Apparently the Bush administration was not "lying" when it spoke of Iraq's interest in acquiring uranium from Niger, according to a report in the well-edited Financial Times in London.
Illicit sales of uranium from Niger were being negotiated with five states including Iraq at least three years before the US-led invasion, senior European intelligence officials have told the Financial Times.Posted by Alan at June 28, 2004 12:46 AMIntelligence officers learned between 1999 and 2001 that uranium smugglers planned to sell illicitly mined Nigerien uranium ore, or refined ore called yellow cake, to Iran, Libya, China, North Korea and Iraq.

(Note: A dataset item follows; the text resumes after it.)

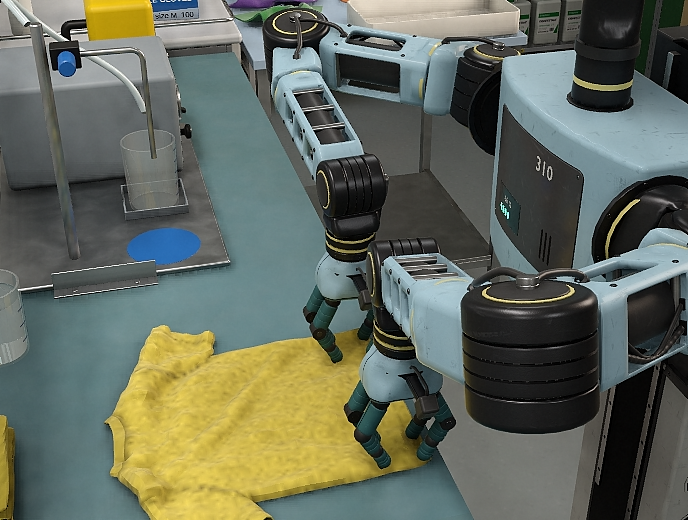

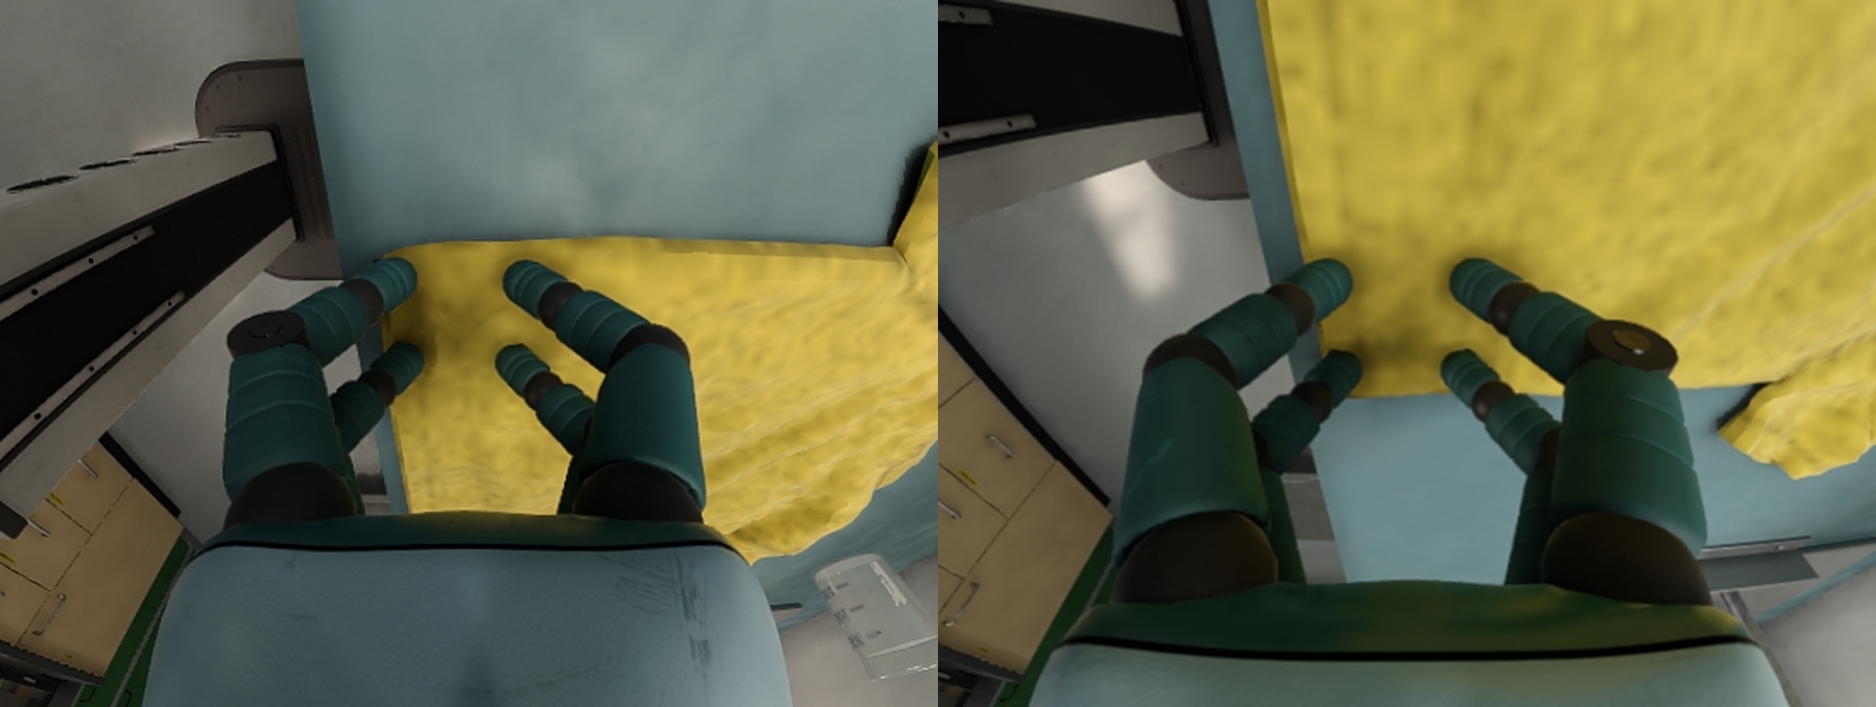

These claims support the assertion made in the British government dossier on Iraq's weapons of mass destruction programme in September 2002 that Iraq had sought to buy uranium from an African country, confirmed later as Niger. George W. Bush, US president, referred to the issue in his State of the Union address in January 2003.
The claim that the illicit export of uranium was under discussion was widely dismissed when letters referring to the sales - apparently sent by a Nigerien official to a senior official in Saddam Hussein's regime - were proved by the International Atomic Energy Agency to be forgeries. This embarrassed the US and led the administration to reverse its earlier claim.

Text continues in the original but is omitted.